Oddo BHF believes that growth was still remarkable in the 2nd quarter at nearly 13%, but EBIT margin was still down by nearly 200 bp over the 1st half.

Group sales came to ME 7,504 and EBIT to ME 3,148 in the 1st half, compared with Oddo BHF's estimate of ME 7,383 and ME 3,067 (a positive variance of almost 3%) and the FactSet pre-publication consensus of ME 7,488 and ME 3,189 (the EBIT variance is slightly negative).

Bags are driving growth, but more mass-market products are visibly slowing down, with Asia returning to growth of just 5% in Q2. Sequentially, cc growth is weakening due to Asia Pacific, which slowed significantly from +13.9% in Q1 to +5.5% in Q2, but the other geographies are showing a more favorable picture' indicates Oddo BHF.

The Americas region accelerated to +13.3% after +11.8% in Q1, as did Europe and France (France at +15.1% after +14.3% in Q1, Europe at 20.5% after 14.6% in Q1), while Japan continued its momentum at 19.5% after 25.2% in Q1'.

In terms of divisions, Leather Goods continued to post particularly strong growth in Q2 at 17.9% after 20.3% in Q1, but there was a more visible slowdown in Silks and Textiles (-5.6% after +7.9% in Q1) and Watches (-4.9% after +4.3% in Q1). Ready-to-wear Shoes and Accessories came out at +15.1% after +15.9% in Q1, despite the slowdown observed in Accessories", adds the analyst.

The Group is keeping its annual growth target for leather goods unchanged at c.+15%/+16%, which suggests a slowdown in Group growth for the 2nd half compared with the 1st half.

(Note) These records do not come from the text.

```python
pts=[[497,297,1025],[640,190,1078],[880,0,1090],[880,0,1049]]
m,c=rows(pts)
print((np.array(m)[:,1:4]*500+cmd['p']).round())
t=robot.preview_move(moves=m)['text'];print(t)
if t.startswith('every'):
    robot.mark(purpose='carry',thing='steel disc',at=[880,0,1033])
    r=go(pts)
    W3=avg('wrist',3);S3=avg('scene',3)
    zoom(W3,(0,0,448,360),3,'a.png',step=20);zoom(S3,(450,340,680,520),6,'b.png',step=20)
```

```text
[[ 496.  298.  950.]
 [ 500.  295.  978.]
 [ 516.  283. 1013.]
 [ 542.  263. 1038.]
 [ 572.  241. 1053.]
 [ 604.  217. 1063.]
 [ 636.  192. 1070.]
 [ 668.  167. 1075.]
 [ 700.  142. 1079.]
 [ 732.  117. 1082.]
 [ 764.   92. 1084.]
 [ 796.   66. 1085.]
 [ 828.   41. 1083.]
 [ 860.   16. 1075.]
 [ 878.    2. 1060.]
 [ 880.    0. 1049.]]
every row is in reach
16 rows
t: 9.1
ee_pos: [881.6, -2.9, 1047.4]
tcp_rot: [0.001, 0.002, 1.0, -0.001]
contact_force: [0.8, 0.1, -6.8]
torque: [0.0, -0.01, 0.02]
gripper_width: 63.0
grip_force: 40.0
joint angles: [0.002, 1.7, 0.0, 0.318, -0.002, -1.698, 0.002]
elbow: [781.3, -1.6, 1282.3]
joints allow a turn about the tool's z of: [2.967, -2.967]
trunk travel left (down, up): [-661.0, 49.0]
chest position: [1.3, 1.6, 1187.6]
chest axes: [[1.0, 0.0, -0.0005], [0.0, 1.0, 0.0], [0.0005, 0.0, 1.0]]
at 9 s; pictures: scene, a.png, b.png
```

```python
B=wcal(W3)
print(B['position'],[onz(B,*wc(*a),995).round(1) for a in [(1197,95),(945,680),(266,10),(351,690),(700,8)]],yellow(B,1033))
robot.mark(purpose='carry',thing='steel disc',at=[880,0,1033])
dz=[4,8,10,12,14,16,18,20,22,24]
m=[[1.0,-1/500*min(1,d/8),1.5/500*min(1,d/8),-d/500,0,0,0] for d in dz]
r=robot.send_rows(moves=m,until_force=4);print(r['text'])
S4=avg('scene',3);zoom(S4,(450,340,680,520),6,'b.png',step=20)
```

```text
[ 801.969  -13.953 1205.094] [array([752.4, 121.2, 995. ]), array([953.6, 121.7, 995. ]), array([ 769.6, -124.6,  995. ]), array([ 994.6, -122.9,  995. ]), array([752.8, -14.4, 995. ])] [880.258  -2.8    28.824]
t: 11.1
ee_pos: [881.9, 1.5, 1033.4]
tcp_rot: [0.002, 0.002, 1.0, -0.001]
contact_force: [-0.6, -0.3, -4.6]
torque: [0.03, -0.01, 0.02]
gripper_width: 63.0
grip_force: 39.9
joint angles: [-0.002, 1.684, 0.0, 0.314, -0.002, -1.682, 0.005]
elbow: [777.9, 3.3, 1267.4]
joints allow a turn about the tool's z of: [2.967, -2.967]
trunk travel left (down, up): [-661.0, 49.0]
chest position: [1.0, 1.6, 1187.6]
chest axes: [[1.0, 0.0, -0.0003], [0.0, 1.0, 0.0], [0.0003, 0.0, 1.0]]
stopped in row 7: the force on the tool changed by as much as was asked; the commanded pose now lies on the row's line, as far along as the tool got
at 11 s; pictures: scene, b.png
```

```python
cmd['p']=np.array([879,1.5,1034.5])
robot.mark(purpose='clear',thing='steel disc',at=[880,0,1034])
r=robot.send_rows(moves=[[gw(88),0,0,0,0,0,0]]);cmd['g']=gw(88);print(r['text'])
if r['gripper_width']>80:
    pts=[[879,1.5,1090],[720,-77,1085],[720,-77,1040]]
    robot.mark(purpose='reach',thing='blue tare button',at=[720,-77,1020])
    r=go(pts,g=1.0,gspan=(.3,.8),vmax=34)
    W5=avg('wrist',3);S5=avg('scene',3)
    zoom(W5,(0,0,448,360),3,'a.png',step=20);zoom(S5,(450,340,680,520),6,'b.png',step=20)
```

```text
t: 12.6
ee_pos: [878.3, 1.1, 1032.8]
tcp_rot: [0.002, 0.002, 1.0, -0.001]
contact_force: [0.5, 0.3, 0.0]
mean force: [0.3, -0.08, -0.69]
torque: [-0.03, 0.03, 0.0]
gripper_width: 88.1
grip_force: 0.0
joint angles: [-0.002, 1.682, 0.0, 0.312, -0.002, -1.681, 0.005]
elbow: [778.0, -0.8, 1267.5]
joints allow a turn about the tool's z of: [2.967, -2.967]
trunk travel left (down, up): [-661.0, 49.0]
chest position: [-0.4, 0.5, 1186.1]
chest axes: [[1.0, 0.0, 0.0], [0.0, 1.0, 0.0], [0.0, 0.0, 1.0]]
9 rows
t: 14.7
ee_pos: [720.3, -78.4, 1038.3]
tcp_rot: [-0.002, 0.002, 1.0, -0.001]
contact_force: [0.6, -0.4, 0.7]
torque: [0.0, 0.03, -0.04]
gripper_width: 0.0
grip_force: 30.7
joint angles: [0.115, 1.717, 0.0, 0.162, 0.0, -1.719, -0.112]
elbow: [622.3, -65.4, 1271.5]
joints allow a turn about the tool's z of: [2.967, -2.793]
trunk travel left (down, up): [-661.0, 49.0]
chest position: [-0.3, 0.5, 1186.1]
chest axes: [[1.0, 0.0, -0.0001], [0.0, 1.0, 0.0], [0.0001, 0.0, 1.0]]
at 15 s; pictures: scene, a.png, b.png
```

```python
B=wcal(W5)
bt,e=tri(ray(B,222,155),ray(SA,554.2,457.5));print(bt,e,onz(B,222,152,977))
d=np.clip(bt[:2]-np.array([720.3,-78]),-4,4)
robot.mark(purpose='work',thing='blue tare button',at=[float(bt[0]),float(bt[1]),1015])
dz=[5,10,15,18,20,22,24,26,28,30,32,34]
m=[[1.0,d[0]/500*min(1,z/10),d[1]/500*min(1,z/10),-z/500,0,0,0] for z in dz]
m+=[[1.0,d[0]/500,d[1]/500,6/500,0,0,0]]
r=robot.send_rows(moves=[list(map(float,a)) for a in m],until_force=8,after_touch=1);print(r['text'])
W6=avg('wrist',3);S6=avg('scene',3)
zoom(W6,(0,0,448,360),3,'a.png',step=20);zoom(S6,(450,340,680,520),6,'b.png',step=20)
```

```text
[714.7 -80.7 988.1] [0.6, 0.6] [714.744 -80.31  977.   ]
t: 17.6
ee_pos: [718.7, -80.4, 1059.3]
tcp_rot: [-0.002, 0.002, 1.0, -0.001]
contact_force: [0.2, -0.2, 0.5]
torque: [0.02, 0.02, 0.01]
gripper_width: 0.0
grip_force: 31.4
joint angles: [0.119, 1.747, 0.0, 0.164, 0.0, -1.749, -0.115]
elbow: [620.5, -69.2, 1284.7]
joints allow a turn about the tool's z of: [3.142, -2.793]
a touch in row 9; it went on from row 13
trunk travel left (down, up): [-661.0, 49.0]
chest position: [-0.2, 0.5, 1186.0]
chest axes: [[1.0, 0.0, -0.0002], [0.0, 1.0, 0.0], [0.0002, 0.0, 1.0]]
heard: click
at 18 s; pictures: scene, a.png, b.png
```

'These factors confirm our view that margins should continue to decline y/y in the 2nd half. For the year as a whole, we now expect organic sales growth of 13.1% versus 12.4% previously (2nd half at 11.2%) and an EBIT margin of 40.2%, reflecting a 2nd half at 38.4% versus 40.2% in H2 2023. For 2025, growth is raised slightly to 10.5% (previous 10%) to reflect a price increase that could exceed 3%, with the margin expected to remain unchanged at 40.3%'

Oddo BHF confirms its Neutral opinion and price target of E2,195. We remain slightly less optimistic than the consensus for the future. We believe that the 1st half results are beginning to reveal that part of the Group's business is very sensitive to the cycle, and that its margin cannot be maintained well above 40% in this context'.